Patterns of Pediatric Palliative and End-Of-Life Care in Neonatal Intensive Care Patients in the Southern U.S

Title

Patterns of Pediatric Palliative and End-Of-Life Care in Neonatal Intensive Care Patients in the Southern U.S

Creator

Currie ER; Wolfe J; Boss R; Johnston EE; Paine C; Perna SJ; Buckingham S; KcKillip KM; Li P; Dionne-Odom JN; Ejem D; Morvant A; Nichols C; Bakitas MA

Publisher

Journal of Pain and Symptom Management

Date

2023

Subject

Terminal Care; Infant Newborn; end-of-life care; pediatric palliative care; Neonatal intensive care; intensity of care

Description

OBJECTIVE: Describe pediatric palliative care (PPC) patterns and treatment intensity during the last 48 hours of life among neonatal intensive care unit (NICU) patients in the Southern U.S. who received specialized PPC. DESIGN: Retrospective cohort analysis SETTING/ SUBJECTS: Infants who received PPC consultation in the NICU before death in two NICUs (in Alabama and Mississippi) from 2009-2017 (n=195).

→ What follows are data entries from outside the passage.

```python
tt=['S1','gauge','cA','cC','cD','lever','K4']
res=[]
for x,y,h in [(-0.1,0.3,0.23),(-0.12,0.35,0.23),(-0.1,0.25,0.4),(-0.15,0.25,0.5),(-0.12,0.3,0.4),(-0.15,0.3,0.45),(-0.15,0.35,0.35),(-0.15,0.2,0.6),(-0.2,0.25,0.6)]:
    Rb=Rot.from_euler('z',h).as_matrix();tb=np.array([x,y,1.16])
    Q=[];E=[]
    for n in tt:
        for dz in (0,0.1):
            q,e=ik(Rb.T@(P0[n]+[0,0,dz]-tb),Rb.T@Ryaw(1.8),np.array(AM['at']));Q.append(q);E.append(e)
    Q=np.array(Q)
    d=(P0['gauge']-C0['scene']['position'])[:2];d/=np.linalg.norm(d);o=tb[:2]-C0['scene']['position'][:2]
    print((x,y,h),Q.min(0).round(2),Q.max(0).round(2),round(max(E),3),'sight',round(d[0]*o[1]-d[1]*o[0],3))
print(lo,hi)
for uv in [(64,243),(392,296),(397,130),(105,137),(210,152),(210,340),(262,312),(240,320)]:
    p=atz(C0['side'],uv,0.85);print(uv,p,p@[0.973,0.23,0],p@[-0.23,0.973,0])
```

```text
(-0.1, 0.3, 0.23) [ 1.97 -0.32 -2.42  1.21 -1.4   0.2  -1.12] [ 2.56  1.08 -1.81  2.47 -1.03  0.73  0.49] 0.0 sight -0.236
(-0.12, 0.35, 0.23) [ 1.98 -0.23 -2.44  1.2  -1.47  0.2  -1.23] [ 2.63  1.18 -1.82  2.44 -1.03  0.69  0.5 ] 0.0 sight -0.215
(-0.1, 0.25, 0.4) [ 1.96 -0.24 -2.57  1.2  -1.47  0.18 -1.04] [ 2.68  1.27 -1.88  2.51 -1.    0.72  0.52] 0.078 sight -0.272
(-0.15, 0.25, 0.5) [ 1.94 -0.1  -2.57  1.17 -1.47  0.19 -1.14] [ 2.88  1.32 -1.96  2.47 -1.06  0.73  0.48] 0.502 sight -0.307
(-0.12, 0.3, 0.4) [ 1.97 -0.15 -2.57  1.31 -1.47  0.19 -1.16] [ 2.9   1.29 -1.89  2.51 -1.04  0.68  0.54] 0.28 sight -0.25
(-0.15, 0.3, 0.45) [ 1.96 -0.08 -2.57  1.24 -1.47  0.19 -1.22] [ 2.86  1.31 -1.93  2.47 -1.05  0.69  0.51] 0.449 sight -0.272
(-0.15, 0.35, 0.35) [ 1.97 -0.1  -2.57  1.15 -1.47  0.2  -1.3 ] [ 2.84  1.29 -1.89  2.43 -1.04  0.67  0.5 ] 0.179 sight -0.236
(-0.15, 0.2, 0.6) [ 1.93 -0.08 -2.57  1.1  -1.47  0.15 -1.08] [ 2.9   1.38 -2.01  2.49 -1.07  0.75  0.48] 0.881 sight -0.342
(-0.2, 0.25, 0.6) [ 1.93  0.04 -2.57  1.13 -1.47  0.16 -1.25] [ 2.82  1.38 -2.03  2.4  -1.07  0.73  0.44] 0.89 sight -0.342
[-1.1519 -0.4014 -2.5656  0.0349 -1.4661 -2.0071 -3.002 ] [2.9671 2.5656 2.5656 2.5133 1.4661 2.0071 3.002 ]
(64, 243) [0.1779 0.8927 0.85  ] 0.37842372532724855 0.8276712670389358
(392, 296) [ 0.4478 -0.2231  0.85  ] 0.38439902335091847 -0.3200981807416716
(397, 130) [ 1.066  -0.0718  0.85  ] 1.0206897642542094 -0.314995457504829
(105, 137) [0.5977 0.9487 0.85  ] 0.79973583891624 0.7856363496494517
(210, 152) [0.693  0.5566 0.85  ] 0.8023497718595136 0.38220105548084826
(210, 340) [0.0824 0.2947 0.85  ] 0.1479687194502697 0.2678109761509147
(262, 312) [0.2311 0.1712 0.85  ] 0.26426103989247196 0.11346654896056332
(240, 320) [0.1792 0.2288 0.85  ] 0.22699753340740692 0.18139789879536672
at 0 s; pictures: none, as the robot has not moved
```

MEASUREMENTS: Medical record abstraction included: clinical characteristics of NICU infants, palliative and end-of-life care characteristics, patterns of PPC, and intensive medical treatments in the last 48 hours of life. RESULTS: The sample was racially (48.2% Black) and geographically (35.4% rural) diverse. Most infants died after withdrawal of life-sustaining interventions (58%) and had do not attempt resuscitation orders documented (75.9%); very few infants enrolled in hospice (6.2%). Initial PPC consult occurred a median of 13 days after admission and a median of 17 days before death. Infants with a primary diagnosis of genetic or congenital anomaly received earlier PPC consultation (p= 0.02) compared to other diagnoses. In the last 48 hours of life, NICU patients received intensive interventions including mechanical ventilation (81.5%), CPR (27.7%) and surgeries or invasive procedures (25.1%). Black infants were more likely to receive CPR compared to White infants (p= 0.04). CONCLUSION: Overall, PPC consultation occurred late in NICU hospitalizations, infants received high-intensity medical interventions in the last 48 hours of life, and there are disparities in intensity of treatment interventions at end of life. Further research is needed to explore if these patterns of care reflect parent preferences and goal concordance.

Rights

Article information provided for research and reference use only. PedPalASCNET does not hold any rights over the resource listed here. All rights are retained by the journal listed under publisher and/or the creator(s).

Citation List Month

April List 2023

Collection

Citation

Currie ER; Wolfe J; Boss R; Johnston EE; Paine C; Perna SJ; Buckingham S; KcKillip KM; Li P; Dionne-Odom JN; Ejem D; Morvant A; Nichols C; Bakitas MA, “Patterns of Pediatric Palliative and End-Of-Life Care in Neonatal Intensive Care Patients in the Southern U.S,” Pediatric Palliative Care Library, accessed March 28, 2024, https://pedpalascnetlibrary.omeka.net/items/show/19018.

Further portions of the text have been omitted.